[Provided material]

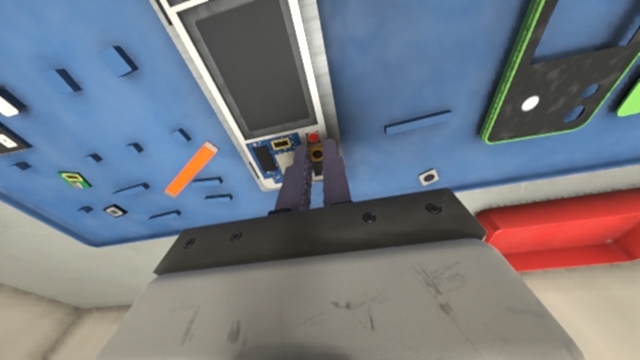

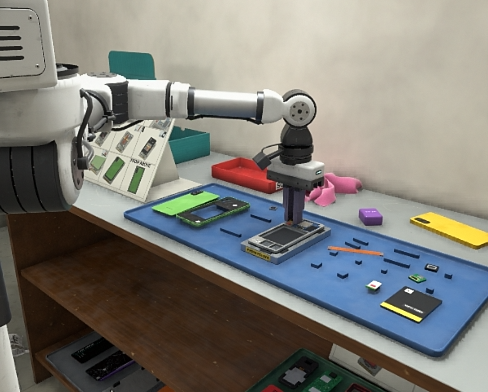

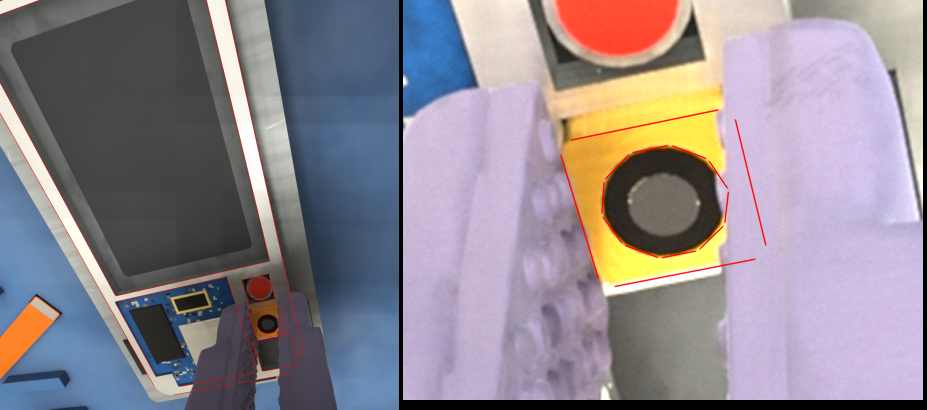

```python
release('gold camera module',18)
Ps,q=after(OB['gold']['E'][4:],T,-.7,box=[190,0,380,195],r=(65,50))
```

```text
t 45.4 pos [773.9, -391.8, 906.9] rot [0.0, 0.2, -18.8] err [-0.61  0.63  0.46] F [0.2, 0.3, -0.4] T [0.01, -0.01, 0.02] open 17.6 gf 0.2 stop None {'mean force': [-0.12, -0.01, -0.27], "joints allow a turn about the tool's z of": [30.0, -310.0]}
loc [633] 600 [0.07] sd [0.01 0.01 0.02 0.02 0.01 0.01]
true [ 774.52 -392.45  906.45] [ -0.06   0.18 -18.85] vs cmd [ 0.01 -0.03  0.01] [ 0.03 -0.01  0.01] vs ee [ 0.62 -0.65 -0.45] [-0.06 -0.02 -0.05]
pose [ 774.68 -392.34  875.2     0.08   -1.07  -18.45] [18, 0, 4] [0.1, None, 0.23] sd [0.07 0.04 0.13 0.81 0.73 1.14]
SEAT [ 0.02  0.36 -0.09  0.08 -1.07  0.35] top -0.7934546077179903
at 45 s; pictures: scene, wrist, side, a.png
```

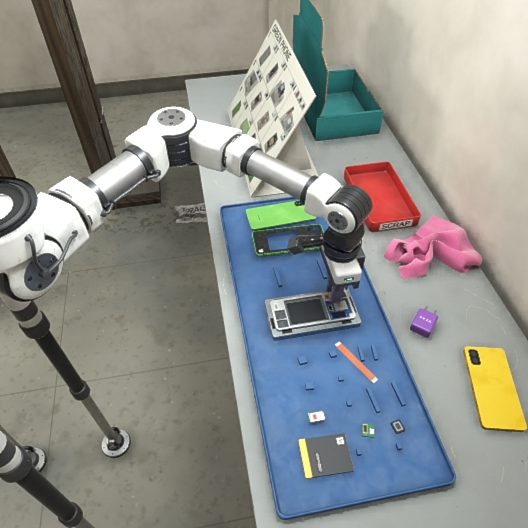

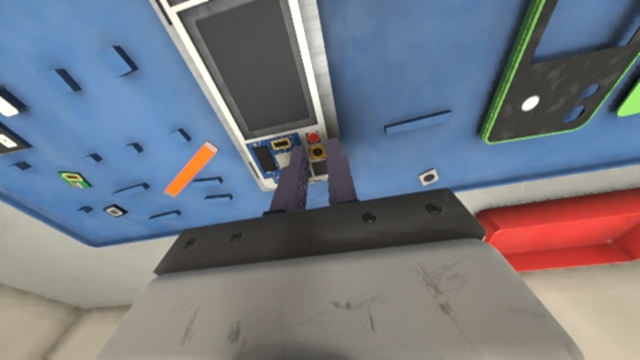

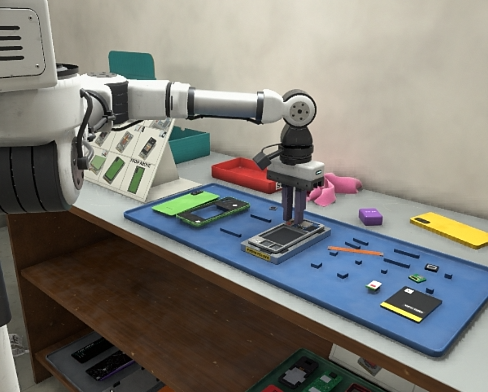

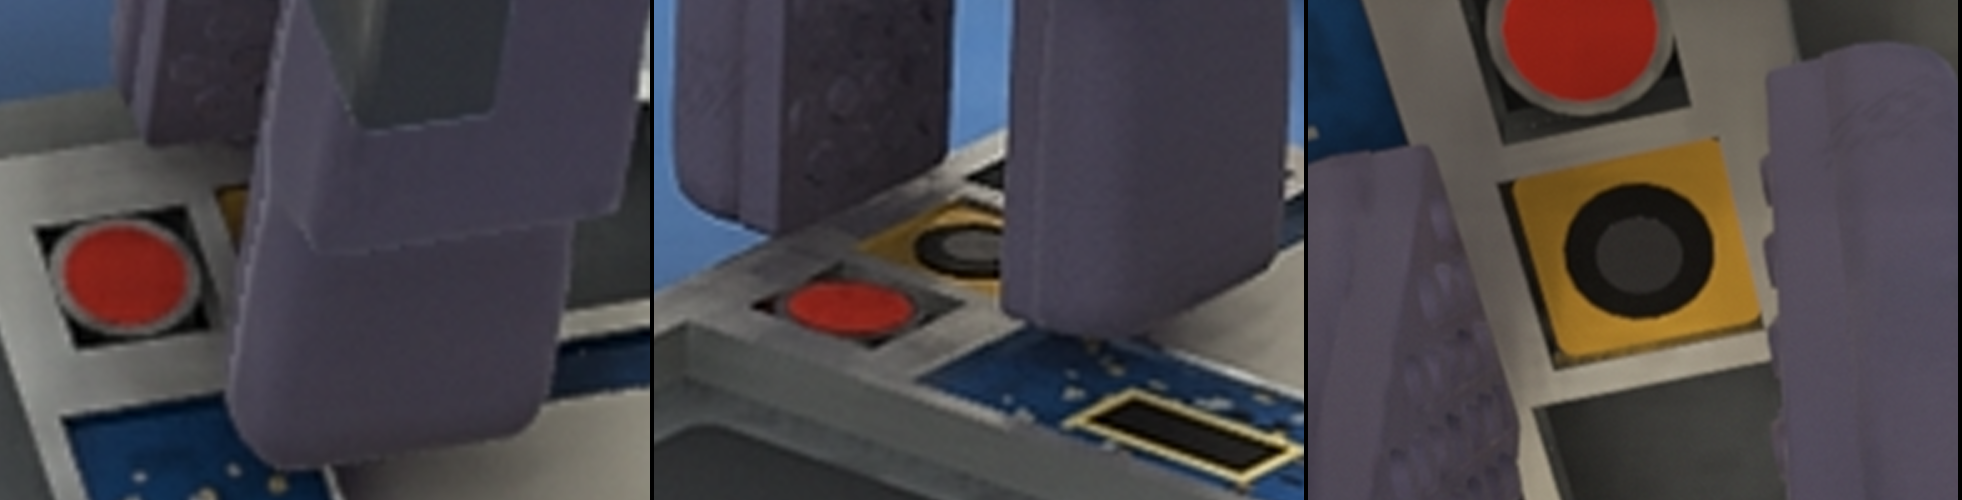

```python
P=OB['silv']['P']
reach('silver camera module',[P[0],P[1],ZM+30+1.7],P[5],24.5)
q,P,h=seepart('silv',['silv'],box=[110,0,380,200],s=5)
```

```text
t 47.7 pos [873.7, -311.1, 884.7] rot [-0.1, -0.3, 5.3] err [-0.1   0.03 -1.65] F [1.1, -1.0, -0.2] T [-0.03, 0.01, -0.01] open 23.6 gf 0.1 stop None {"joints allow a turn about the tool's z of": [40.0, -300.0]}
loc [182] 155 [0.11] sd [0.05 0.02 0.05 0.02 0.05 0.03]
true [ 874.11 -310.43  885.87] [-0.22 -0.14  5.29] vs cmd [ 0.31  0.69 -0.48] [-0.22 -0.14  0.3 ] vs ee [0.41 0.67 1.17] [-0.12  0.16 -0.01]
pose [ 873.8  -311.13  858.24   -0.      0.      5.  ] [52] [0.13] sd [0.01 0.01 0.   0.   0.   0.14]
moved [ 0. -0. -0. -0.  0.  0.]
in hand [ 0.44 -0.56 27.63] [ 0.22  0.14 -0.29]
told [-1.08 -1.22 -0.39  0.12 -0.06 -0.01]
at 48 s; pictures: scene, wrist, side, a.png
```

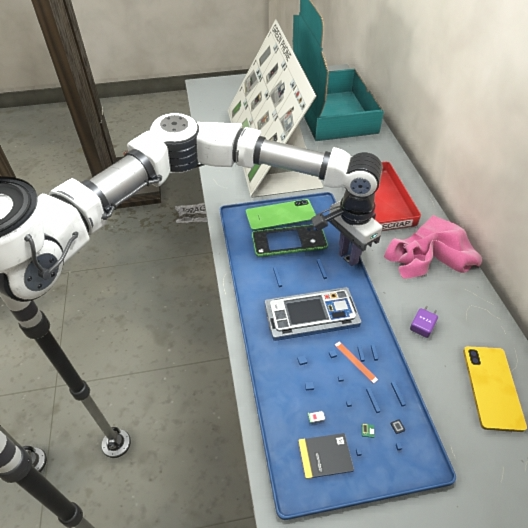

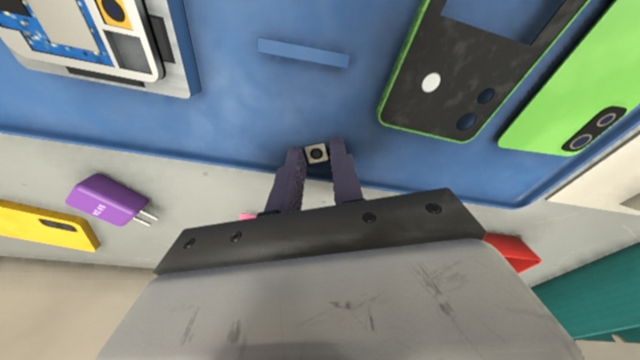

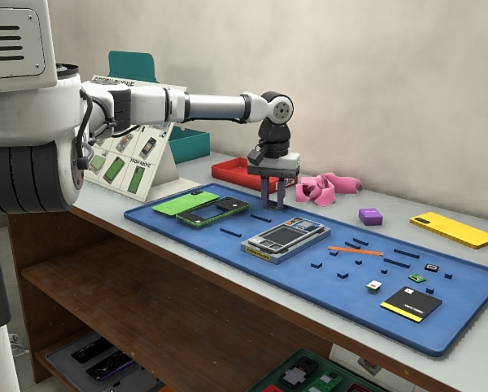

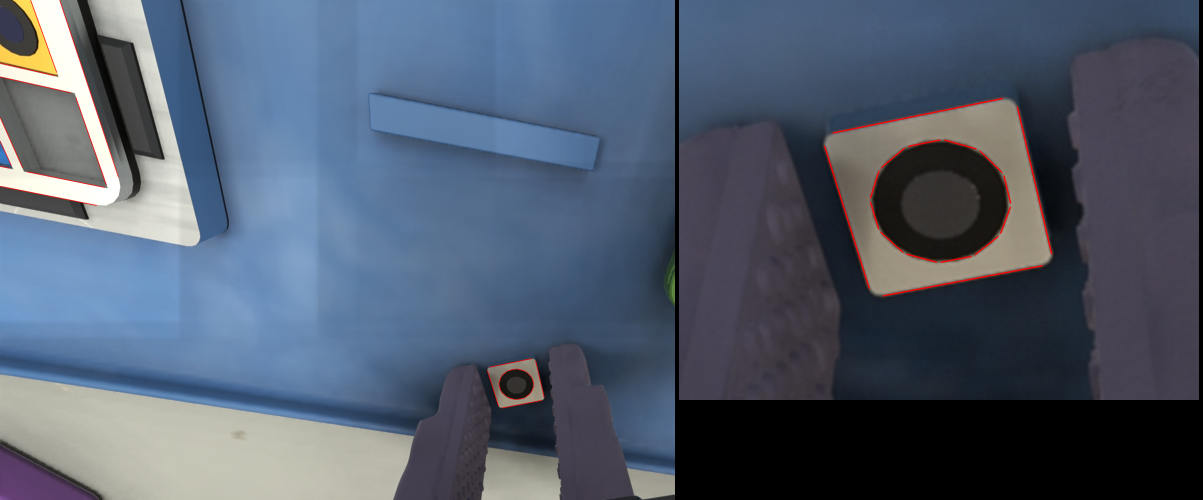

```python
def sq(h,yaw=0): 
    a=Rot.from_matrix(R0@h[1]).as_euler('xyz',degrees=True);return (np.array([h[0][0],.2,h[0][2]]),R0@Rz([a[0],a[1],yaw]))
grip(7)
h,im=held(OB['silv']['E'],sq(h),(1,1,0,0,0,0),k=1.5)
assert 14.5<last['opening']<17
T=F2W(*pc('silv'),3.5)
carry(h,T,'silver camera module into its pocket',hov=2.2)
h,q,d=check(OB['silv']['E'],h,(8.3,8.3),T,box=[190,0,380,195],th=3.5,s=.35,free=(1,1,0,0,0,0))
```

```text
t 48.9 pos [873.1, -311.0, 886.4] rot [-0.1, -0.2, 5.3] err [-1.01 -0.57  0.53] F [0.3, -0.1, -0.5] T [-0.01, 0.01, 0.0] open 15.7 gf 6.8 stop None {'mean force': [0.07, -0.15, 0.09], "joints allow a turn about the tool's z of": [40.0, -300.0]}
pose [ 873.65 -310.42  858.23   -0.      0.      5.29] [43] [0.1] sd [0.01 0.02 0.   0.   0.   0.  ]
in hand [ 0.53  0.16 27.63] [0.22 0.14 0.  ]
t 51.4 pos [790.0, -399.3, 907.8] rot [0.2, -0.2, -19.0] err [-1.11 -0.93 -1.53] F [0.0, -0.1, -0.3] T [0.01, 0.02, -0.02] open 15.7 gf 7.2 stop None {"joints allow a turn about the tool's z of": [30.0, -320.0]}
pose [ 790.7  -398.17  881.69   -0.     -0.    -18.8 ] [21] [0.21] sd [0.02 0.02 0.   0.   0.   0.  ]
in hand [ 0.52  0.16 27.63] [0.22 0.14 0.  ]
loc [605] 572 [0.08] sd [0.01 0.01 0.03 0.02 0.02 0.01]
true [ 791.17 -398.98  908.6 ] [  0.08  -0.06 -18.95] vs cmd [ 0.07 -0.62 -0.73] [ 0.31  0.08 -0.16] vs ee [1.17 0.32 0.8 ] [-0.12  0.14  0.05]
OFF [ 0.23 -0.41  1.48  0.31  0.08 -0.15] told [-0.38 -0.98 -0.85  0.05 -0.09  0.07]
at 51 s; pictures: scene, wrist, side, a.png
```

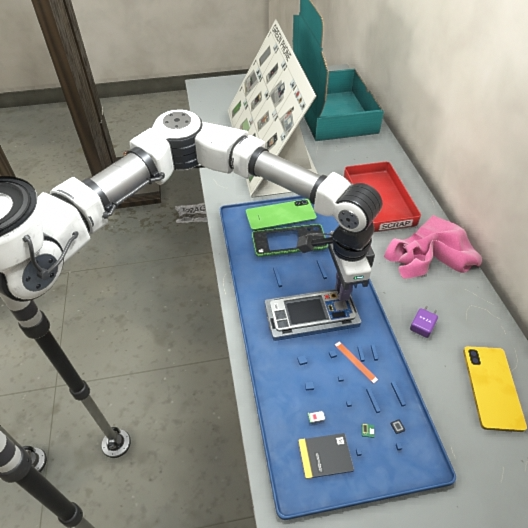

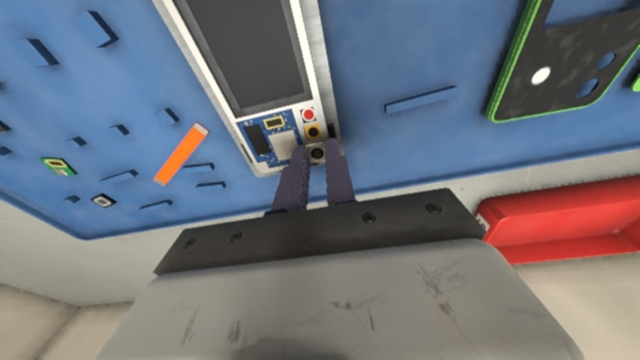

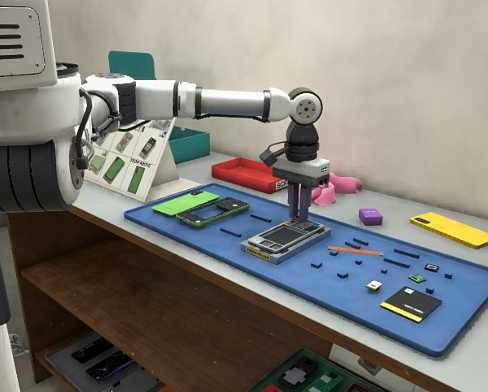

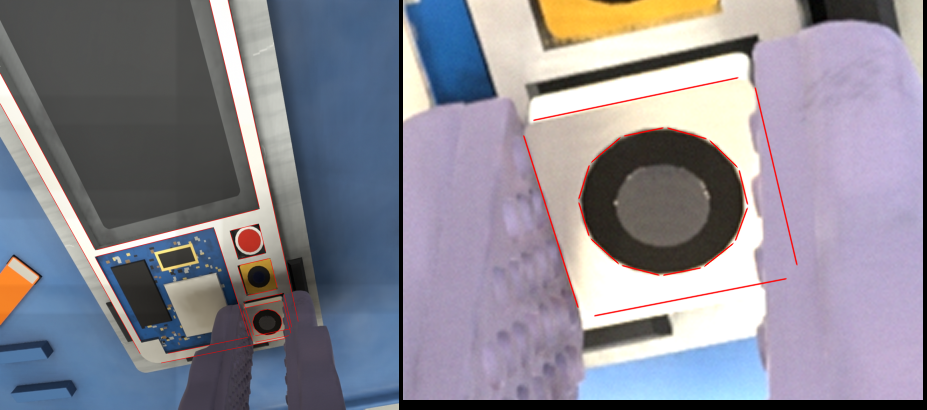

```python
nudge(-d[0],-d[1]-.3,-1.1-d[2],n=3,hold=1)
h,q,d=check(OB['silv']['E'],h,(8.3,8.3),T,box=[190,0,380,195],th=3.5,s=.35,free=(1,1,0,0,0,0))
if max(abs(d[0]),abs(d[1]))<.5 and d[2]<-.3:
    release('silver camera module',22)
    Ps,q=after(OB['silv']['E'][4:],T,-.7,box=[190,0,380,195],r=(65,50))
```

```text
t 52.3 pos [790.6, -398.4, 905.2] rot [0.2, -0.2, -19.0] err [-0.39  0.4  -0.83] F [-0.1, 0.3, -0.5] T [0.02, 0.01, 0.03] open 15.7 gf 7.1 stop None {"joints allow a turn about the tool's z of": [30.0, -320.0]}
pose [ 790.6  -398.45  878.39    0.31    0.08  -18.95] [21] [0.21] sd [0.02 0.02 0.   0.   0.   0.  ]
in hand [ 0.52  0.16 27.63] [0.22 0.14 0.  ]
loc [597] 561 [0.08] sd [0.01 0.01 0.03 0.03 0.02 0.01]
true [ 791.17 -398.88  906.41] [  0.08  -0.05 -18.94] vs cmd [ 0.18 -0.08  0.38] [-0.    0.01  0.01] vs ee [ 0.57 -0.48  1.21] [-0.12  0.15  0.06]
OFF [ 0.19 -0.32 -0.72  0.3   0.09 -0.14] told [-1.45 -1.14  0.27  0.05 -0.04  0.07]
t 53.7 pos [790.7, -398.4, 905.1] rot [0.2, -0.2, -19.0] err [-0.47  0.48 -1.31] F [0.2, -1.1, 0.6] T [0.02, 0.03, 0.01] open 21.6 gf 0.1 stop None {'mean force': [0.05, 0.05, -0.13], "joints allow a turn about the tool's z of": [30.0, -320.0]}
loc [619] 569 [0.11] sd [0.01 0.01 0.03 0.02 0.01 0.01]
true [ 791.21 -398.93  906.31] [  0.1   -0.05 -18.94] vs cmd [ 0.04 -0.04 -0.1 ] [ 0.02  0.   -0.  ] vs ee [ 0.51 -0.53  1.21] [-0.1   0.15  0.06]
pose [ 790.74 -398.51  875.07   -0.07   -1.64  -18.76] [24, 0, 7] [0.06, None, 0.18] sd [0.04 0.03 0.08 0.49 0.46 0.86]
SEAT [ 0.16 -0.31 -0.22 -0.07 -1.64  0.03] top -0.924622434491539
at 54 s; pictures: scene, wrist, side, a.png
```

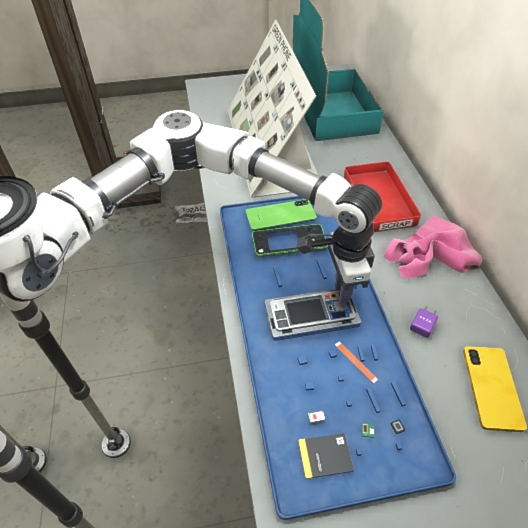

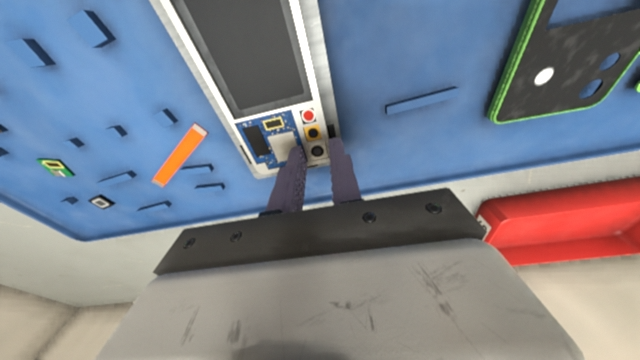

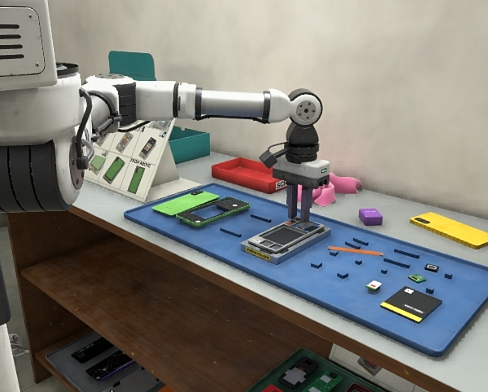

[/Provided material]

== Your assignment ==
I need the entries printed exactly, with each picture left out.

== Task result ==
```python
release('gold camera module',18)
Ps,q=after(OB['gold']['E'][4:],T,-.7,box=[190,0,380,195],r=(65,50))
```

```text
t 45.4 pos [773.9, -391.8, 906.9] rot [0.0, 0.2, -18.8] err [-0.61  0.63  0.46] F [0.2, 0.3, -0.4] T [0.01, -0.01, 0.02] open 17.6 gf 0.2 stop None {'mean force': [-0.12, -0.01, -0.27], "joints allow a turn about the tool's z of": [30.0, -310.0]}
loc [633] 600 [0.07] sd [0.01 0.01 0.02 0.02 0.01 0.01]
true [ 774.52 -392.45  906.45] [ -0.06   0.18 -18.85] vs cmd [ 0.01 -0.03  0.01] [ 0.03 -0.01  0.01] vs ee [ 0.62 -0.65 -0.45] [-0.06 -0.02 -0.05]
pose [ 774.68 -392.34  875.2     0.08   -1.07  -18.45] [18, 0, 4] [0.1, None, 0.23] sd [0.07 0.04 0.13 0.81 0.73 1.14]
SEAT [ 0.02  0.36 -0.09  0.08 -1.07  0.35] top -0.7934546077179903
at 45 s; pictures: scene, wrist, side, a.png
```





```python
P=OB['silv']['P']
reach('silver camera module',[P[0],P[1],ZM+30+1.7],P[5],24.5)
q,P,h=seepart('silv',['silv'],box=[110,0,380,200],s=5)
```

```text
t 47.7 pos [873.7, -311.1, 884.7] rot [-0.1, -0.3, 5.3] err [-0.1   0.03 -1.65] F [1.1, -1.0, -0.2] T [-0.03, 0.01, -0.01] open 23.6 gf 0.1 stop None {"joints allow a turn about the tool's z of": [40.0, -300.0]}
loc [182] 155 [0.11] sd [0.05 0.02 0.05 0.02 0.05 0.03]
true [ 874.11 -310.43  885.87] [-0.22 -0.14  5.29] vs cmd [ 0.31  0.69 -0.48] [-0.22 -0.14  0.3 ] vs ee [0.41 0.67 1.17] [-0.12  0.16 -0.01]
pose [ 873.8  -311.13  858.24   -0.      0.      5.  ] [52] [0.13] sd [0.01 0.01 0.   0.   0.   0.14]
moved [ 0. -0. -0. -0.  0.  0.]
in hand [ 0.44 -0.56 27.63] [ 0.22  0.14 -0.29]
told [-1.08 -1.22 -0.39  0.12 -0.06 -0.01]
at 48 s; pictures: scene, wrist, side, a.png
```





```python
def sq(h,yaw=0): 
    a=Rot.from_matrix(R0@h[1]).as_euler('xyz',degrees=True);return (np.array([h[0][0],.2,h[0][2]]),R0@Rz([a[0],a[1],yaw]))
grip(7)
h,im=held(OB['silv']['E'],sq(h),(1,1,0,0,0,0),k=1.5)
assert 14.5<last['opening']<17
T=F2W(*pc('silv'),3.5)
carry(h,T,'silver camera module into its pocket',hov=2.2)
h,q,d=check(OB['silv']['E'],h,(8.3,8.3),T,box=[190,0,380,195],th=3.5,s=.35,free=(1,1,0,0,0,0))
```

```text
t 48.9 pos [873.1, -311.0, 886.4] rot [-0.1, -0.2, 5.3] err [-1.01 -0.57  0.53] F [0.3, -0.1, -0.5] T [-0.01, 0.01, 0.0] open 15.7 gf 6.8 stop None {'mean force': [0.07, -0.15, 0.09], "joints allow a turn about the tool's z of": [40.0, -300.0]}
pose [ 873.65 -310.42  858.23   -0.      0.      5.29] [43] [0.1] sd [0.01 0.02 0.   0.   0.   0.  ]
in hand [ 0.53  0.16 27.63] [0.22 0.14 0.  ]
t 51.4 pos [790.0, -399.3, 907.8] rot [0.2, -0.2, -19.0] err [-1.11 -0.93 -1.53] F [0.0, -0.1, -0.3] T [0.01, 0.02, -0.02] open 15.7 gf 7.2 stop None {"joints allow a turn about the tool's z of": [30.0, -320.0]}
pose [ 790.7  -398.17  881.69   -0.     -0.    -18.8 ] [21] [0.21] sd [0.02 0.02 0.   0.   0.   0.  ]
in hand [ 0.52  0.16 27.63] [0.22 0.14 0.  ]
loc [605] 572 [0.08] sd [0.01 0.01 0.03 0.02 0.02 0.01]
true [ 791.17 -398.98  908.6 ] [  0.08  -0.06 -18.95] vs cmd [ 0.07 -0.62 -0.73] [ 0.31  0.08 -0.16] vs ee [1.17 0.32 0.8 ] [-0.12  0.14  0.05]
OFF [ 0.23 -0.41  1.48  0.31  0.08 -0.15] told [-0.38 -0.98 -0.85  0.05 -0.09  0.07]
at 51 s; pictures: scene, wrist, side, a.png
```





```python
nudge(-d[0],-d[1]-.3,-1.1-d[2],n=3,hold=1)
h,q,d=check(OB['silv']['E'],h,(8.3,8.3),T,box=[190,0,380,195],th=3.5,s=.35,free=(1,1,0,0,0,0))
if max(abs(d[0]),abs(d[1]))<.5 and d[2]<-.3:
    release('silver camera module',22)
    Ps,q=after(OB['silv']['E'][4:],T,-.7,box=[190,0,380,195],r=(65,50))
```

```text
t 52.3 pos [790.6, -398.4, 905.2] rot [0.2, -0.2, -19.0] err [-0.39  0.4  -0.83] F [-0.1, 0.3, -0.5] T [0.02, 0.01, 0.03] open 15.7 gf 7.1 stop None {"joints allow a turn about the tool's z of": [30.0, -320.0]}
pose [ 790.6  -398.45  878.39    0.31    0.08  -18.95] [21] [0.21] sd [0.02 0.02 0.   0.   0.   0.  ]
in hand [ 0.52  0.16 27.63] [0.22 0.14 0.  ]
loc [597] 561 [0.08] sd [0.01 0.01 0.03 0.03 0.02 0.01]
true [ 791.17 -398.88  906.41] [  0.08  -0.05 -18.94] vs cmd [ 0.18 -0.08  0.38] [-0.    0.01  0.01] vs ee [ 0.57 -0.48  1.21] [-0.12  0.15  0.06]
OFF [ 0.19 -0.32 -0.72  0.3   0.09 -0.14] told [-1.45 -1.14  0.27  0.05 -0.04  0.07]
t 53.7 pos [790.7, -398.4, 905.1] rot [0.2, -0.2, -19.0] err [-0.47  0.48 -1.31] F [0.2, -1.1, 0.6] T [0.02, 0.03, 0.01] open 21.6 gf 0.1 stop None {'mean force': [0.05, 0.05, -0.13], "joints allow a turn about the tool's z of": [30.0, -320.0]}
loc [619] 569 [0.11] sd [0.01 0.01 0.03 0.02 0.01 0.01]
true [ 791.21 -398.93  906.31] [  0.1   -0.05 -18.94] vs cmd [ 0.04 -0.04 -0.1 ] [ 0.02  0.   -0.  ] vs ee [ 0.51 -0.53  1.21] [-0.1   0.15  0.06]
pose [ 790.74 -398.51  875.07   -0.07   -1.64  -18.76] [24, 0, 7] [0.06, None, 0.18] sd [0.04 0.03 0.08 0.49 0.46 0.86]
SEAT [ 0.16 -0.31 -0.22 -0.07 -1.64  0.03] top -0.924622434491539
at 54 s; pictures: scene, wrist, side, a.png
```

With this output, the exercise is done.